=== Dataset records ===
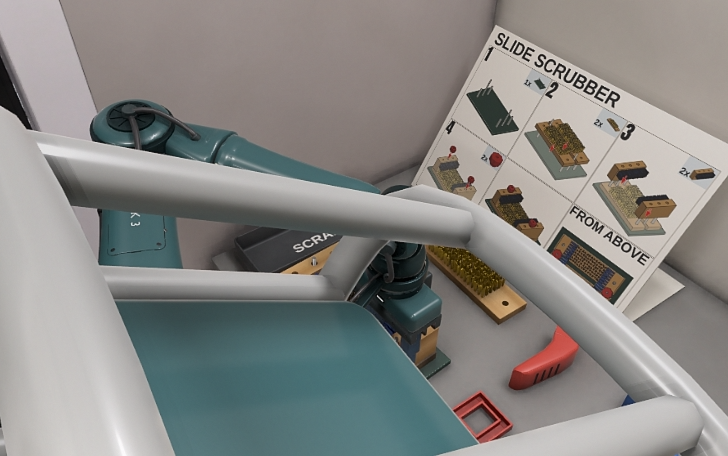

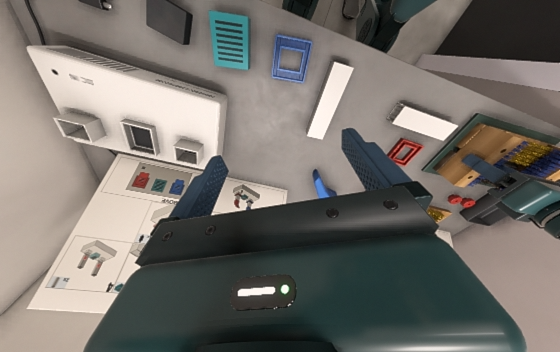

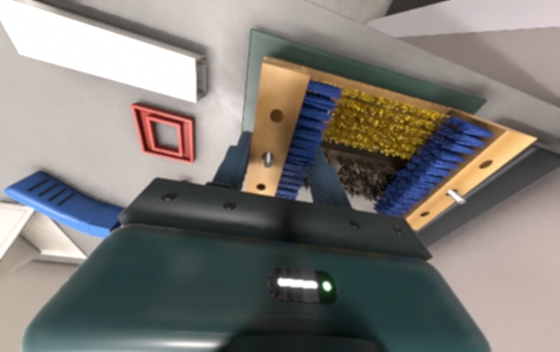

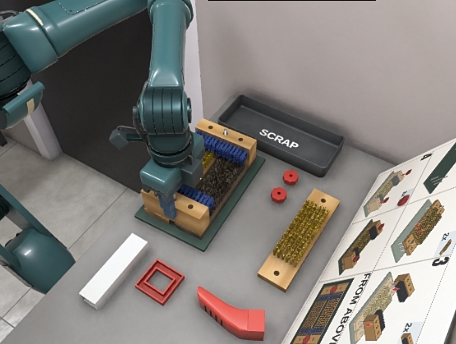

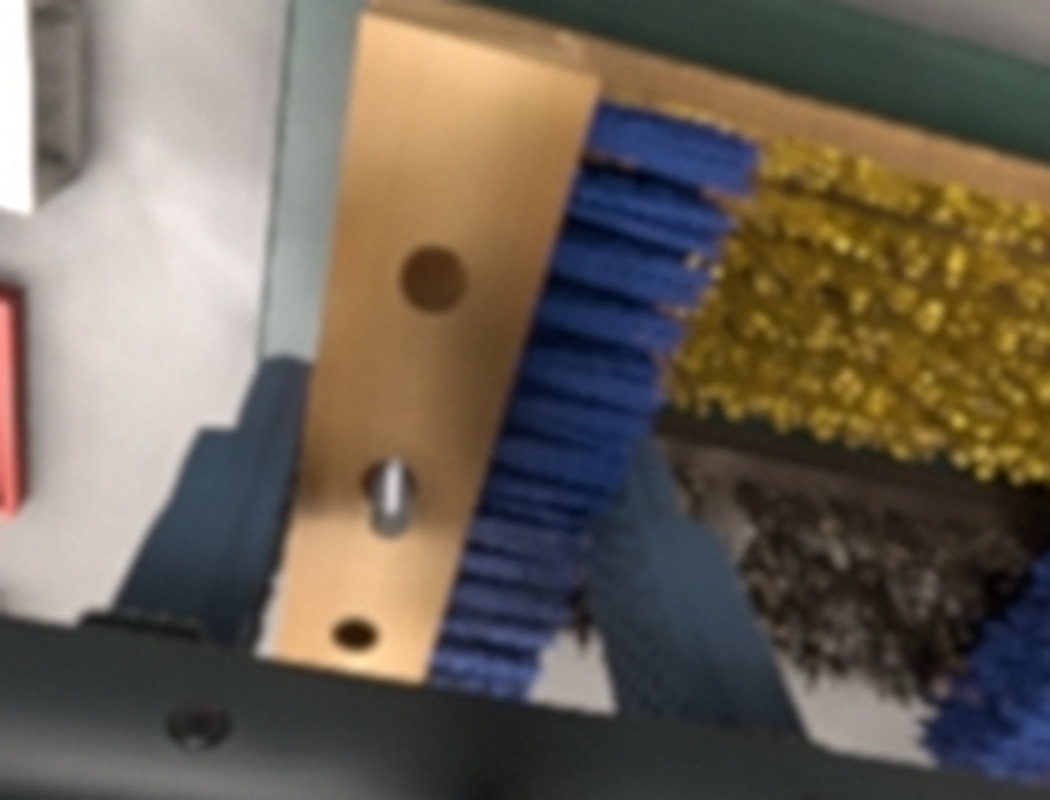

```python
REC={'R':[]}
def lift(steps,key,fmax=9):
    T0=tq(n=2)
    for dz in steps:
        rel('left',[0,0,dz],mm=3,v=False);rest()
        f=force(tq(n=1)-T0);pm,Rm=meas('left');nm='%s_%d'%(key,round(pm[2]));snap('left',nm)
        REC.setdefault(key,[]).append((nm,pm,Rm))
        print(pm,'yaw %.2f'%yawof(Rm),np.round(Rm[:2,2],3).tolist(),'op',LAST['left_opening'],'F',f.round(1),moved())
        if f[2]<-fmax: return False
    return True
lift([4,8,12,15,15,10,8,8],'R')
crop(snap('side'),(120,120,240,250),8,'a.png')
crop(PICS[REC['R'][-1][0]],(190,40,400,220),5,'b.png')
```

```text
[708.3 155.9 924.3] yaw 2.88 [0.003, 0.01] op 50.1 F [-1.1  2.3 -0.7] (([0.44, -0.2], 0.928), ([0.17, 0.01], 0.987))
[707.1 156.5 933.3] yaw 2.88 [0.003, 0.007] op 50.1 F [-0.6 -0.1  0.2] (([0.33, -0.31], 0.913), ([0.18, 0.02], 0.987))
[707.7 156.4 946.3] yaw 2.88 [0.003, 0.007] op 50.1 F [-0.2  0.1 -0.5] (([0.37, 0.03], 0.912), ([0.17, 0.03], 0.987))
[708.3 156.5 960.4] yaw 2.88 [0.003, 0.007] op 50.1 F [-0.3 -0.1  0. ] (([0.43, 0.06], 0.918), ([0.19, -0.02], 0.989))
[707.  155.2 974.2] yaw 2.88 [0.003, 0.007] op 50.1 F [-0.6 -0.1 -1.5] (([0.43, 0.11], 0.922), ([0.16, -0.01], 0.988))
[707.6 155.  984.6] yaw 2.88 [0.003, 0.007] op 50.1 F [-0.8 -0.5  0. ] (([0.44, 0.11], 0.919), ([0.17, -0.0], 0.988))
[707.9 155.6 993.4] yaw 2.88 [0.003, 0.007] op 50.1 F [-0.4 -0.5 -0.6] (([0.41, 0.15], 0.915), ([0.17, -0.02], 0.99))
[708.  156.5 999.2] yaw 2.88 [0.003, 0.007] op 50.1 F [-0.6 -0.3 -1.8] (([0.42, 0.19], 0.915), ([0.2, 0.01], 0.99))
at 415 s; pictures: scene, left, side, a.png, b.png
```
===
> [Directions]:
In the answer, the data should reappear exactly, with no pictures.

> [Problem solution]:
```python
REC={'R':[]}
def lift(steps,key,fmax=9):
    T0=tq(n=2)
    for dz in steps:
        rel('left',[0,0,dz],mm=3,v=False);rest()
        f=force(tq(n=1)-T0);pm,Rm=meas('left');nm='%s_%d'%(key,round(pm[2]));snap('left',nm)
        REC.setdefault(key,[]).append((nm,pm,Rm))
        print(pm,'yaw %.2f'%yawof(Rm),np.round(Rm[:2,2],3).tolist(),'op',LAST['left_opening'],'F',f.round(1),moved())
        if f[2]<-fmax: return False
    return True
lift([4,8,12,15,15,10,8,8],'R')
crop(snap('side'),(120,120,240,250),8,'a.png')
crop(PICS[REC['R'][-1][0]],(190,40,400,220),5,'b.png')
```

```text
[708.3 155.9 924.3] yaw 2.88 [0.003, 0.01] op 50.1 F [-1.1  2.3 -0.7] (([0.44, -0.2], 0.928), ([0.17, 0.01], 0.987))
[707.1 156.5 933.3] yaw 2.88 [0.003, 0.007] op 50.1 F [-0.6 -0.1  0.2] (([0.33, -0.31], 0.913), ([0.18, 0.02], 0.987))
[707.7 156.4 946.3] yaw 2.88 [0.003, 0.007] op 50.1 F [-0.2  0.1 -0.5] (([0.37, 0.03], 0.912), ([0.17, 0.03], 0.987))
[708.3 156.5 960.4] yaw 2.88 [0.003, 0.007] op 50.1 F [-0.3 -0.1  0. ] (([0.43, 0.06], 0.918), ([0.19, -0.02], 0.989))
[707.  155.2 974.2] yaw 2.88 [0.003, 0.007] op 50.1 F [-0.6 -0.1 -1.5] (([0.43, 0.11], 0.922), ([0.16, -0.01], 0.988))
[707.6 155.  984.6] yaw 2.88 [0.003, 0.007] op 50.1 F [-0.8 -0.5  0. ] (([0.44, 0.11], 0.919), ([0.17, -0.0], 0.988))
[707.9 155.6 993.4] yaw 2.88 [0.003, 0.007] op 50.1 F [-0.4 -0.5 -0.6] (([0.41, 0.15], 0.915), ([0.17, -0.02], 0.99))
[708.  156.5 999.2] yaw 2.88 [0.003, 0.007] op 50.1 F [-0.6 -0.3 -1.8] (([0.42, 0.19], 0.915), ([0.2, 0.01], 0.99))
at 415 s; pictures: scene, left, side, a.png, b.png
```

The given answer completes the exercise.